D’où la nécessité d’avoir une vision claire et de réorienter cette aide et les objectifs d’intégration sociale vers les personnes les plus touchés par la pauvreté. Cette vision doit être basée sur un système d’information plus efficace et plus ouvert pour la gestion des données à toutes les données de l’ensemble du système.

La Tunisie veut imiter le modèle brésilien en matière de lutte contre la pauvreté ? Pourquoi ce choix ?

Le modèle brésilien est précurseur en la matière. C’est l’un des premiers modèles au monde qui ont montré leur efficacité en termes de lutte contre la pauvreté. En effet, le système brésilien gère plus de 50 millions de personnes et 13,5 millions de familles pauvres. C’est un programme très large. Les Brésiliens ont eu recours à des mécanismes et un appareil de gestion qui est totalement décentralisé. Les 50 millions de personnes sont réparties sur environ 15 Etat fédérés dans ce pays.

Le modèle brésilien est basé sur un système intégré et centralisé avec des modalités d’informations intégrant tous les transferts sociaux. L’idée principale de ce système est de ne pas donner une aide mais plutôt un soutien financier en contrepartie d’une activité. C’est une aide conditionnelle qui vise à intégrer socialement cette population.

Quel taux de chômage prévu ?

Aujourd’hui, on est dans une période de transition politique. Plus encore, aucun parti politique du gouvernement n’a présenté un programme en la matière, sur quelques années. Mais, nous nous attendons à ce que la pauvreté baisse autour de 4%. C’est un objectif à moyen terme. Toutefois, 4 besoins fondamentaux devraient être satisfaits par l’Etat, à savoir le droit à la santé, à ne pas avoir faim, au logement et le droit à un emploi. Ce sont les ressorts et les responsabilités de l’Etat, et c’est notre programme à court terme.

Pensez-Vous que la hausse des prix des carburants pourrait pénaliser le pouvoir d’achat des familles pauvres ?

Pour les pauvres, la hausse des prix des carburants a moins d’impact, parce qu’ils n’ont pas de voitures.

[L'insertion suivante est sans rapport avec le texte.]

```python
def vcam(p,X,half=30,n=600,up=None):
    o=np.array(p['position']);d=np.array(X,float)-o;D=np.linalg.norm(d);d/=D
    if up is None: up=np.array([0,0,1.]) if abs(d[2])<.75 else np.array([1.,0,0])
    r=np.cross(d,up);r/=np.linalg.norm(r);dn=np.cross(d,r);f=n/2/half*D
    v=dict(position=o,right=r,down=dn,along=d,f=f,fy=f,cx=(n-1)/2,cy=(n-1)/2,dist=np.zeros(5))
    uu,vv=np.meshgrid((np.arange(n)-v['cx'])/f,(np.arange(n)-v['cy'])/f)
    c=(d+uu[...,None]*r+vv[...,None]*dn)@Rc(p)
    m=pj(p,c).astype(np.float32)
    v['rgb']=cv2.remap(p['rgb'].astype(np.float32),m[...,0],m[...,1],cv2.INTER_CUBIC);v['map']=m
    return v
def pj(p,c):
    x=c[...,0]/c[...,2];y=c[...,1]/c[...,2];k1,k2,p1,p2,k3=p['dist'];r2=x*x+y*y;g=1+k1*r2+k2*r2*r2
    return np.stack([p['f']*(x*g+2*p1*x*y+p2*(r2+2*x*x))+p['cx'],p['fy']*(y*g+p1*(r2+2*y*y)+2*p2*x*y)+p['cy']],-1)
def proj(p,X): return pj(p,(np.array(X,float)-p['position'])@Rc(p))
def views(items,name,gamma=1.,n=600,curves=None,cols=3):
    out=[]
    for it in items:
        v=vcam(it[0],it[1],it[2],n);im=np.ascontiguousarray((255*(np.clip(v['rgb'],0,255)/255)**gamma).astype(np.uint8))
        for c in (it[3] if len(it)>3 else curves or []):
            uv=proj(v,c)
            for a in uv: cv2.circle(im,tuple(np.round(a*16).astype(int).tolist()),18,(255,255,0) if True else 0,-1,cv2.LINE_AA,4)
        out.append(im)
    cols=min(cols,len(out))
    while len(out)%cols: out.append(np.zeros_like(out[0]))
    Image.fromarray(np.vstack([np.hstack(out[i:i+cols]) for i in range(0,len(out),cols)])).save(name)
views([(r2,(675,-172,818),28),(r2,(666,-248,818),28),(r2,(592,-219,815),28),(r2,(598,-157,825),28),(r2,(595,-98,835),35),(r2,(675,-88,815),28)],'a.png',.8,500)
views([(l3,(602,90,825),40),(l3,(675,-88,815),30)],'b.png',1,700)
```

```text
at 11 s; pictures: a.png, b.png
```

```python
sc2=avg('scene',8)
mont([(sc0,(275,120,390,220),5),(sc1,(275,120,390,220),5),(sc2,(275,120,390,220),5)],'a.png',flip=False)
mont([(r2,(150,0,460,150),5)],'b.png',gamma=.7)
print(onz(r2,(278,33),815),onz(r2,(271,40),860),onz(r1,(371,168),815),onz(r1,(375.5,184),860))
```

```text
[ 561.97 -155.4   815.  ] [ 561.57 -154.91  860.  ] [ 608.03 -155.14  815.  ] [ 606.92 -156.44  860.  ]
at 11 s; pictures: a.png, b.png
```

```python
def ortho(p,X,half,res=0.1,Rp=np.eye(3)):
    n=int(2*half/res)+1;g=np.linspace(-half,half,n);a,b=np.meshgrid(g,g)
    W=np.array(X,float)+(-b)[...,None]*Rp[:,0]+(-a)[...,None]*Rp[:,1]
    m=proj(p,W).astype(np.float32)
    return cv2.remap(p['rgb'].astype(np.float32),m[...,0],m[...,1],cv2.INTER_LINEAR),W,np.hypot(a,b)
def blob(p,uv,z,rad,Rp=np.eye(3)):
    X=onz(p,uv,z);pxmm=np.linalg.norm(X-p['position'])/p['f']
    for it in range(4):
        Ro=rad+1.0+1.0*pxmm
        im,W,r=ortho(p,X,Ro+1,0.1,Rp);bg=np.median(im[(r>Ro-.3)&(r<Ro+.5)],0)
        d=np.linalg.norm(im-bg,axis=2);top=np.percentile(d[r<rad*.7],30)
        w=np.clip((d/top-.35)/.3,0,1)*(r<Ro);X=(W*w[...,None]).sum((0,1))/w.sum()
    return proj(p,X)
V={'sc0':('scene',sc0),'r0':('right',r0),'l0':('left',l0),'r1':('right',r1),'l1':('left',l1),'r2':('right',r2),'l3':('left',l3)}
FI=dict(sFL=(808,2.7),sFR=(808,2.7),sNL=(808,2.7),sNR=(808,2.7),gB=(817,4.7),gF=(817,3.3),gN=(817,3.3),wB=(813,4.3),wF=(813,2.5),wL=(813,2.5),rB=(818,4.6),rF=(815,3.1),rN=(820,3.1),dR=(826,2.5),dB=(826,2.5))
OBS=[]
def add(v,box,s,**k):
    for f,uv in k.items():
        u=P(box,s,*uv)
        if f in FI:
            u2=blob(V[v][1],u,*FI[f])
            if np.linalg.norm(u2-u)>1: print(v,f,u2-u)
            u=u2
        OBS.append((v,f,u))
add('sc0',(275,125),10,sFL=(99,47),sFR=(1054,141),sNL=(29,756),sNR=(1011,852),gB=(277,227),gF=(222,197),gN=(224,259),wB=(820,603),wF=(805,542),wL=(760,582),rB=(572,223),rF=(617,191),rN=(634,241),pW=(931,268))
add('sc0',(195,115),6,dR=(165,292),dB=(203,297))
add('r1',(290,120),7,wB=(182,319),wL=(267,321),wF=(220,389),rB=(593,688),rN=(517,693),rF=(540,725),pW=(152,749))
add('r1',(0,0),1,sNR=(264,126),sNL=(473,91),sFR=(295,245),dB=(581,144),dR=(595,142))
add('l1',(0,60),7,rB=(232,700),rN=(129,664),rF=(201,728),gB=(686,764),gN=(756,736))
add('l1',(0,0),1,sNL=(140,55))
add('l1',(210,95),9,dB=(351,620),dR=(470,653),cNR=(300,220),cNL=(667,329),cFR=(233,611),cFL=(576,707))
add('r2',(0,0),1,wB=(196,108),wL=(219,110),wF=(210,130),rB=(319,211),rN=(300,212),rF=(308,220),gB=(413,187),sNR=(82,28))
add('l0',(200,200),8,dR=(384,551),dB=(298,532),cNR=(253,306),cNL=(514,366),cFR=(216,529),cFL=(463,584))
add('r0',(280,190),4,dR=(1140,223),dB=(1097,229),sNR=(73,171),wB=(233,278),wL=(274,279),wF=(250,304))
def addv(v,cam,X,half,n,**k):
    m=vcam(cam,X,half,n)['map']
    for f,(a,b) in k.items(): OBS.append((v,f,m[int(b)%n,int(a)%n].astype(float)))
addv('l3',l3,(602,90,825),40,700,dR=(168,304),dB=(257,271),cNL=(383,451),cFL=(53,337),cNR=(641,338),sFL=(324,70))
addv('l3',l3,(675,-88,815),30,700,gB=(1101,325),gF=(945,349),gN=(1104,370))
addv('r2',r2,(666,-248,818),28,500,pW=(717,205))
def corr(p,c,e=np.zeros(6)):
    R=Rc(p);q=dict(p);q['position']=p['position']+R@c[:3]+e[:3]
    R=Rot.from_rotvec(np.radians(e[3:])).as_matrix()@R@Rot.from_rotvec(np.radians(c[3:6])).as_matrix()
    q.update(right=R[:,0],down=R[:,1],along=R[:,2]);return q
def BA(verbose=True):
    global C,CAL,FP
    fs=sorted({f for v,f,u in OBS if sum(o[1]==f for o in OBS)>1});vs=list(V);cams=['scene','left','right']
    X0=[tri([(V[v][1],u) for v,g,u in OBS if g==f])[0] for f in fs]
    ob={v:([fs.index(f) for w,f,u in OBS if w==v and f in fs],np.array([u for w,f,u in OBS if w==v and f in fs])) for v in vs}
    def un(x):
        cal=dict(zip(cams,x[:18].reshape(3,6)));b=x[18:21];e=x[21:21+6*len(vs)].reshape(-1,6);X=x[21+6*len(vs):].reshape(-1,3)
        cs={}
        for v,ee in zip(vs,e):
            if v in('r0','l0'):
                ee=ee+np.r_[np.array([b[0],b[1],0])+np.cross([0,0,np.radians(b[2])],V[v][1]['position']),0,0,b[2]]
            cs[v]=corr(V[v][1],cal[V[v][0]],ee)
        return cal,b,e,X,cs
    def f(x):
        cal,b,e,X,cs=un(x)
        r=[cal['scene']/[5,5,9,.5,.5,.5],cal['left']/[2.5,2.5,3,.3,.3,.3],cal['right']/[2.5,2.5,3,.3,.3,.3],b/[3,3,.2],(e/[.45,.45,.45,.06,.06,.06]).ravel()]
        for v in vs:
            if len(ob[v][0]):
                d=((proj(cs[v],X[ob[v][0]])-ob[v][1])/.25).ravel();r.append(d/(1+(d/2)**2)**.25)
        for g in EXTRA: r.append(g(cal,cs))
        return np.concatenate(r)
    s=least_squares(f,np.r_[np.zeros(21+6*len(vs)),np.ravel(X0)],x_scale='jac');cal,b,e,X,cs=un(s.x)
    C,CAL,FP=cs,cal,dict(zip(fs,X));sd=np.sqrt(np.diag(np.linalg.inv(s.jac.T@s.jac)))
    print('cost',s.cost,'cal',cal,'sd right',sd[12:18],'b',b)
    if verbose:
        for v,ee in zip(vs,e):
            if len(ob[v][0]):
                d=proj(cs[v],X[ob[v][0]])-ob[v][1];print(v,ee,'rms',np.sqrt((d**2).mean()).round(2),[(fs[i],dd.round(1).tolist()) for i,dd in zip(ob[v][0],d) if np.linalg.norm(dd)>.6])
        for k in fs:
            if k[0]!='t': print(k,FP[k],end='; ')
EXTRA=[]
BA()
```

Par contre, cela va avoir des répercussions sur le coût des produits finis qui se vendent. Mais nous ne pensons pas que cette hausse doive avoir des répercussions plus ou moins importantes.

On a été obligé d’augmenter les prix des carburants parce qu’il n’y avait pas d’autres solutions. Si non on continue à prélever  et  encore de l’argent du budget de l’Etat de la caisse de compensation, on reviendra au système qui favorise les plus riches. Aujourd’hui, on est en train de récompenser l’essence  au profit de la classe moyenne mais aussi des catégories les plus riches qui consomment plus d’essence que la classe moyenne.

Donc cette vision doit changerafin de ne pas favoriser les plus riches. Il faut cibler l’aide sociale et la compensation.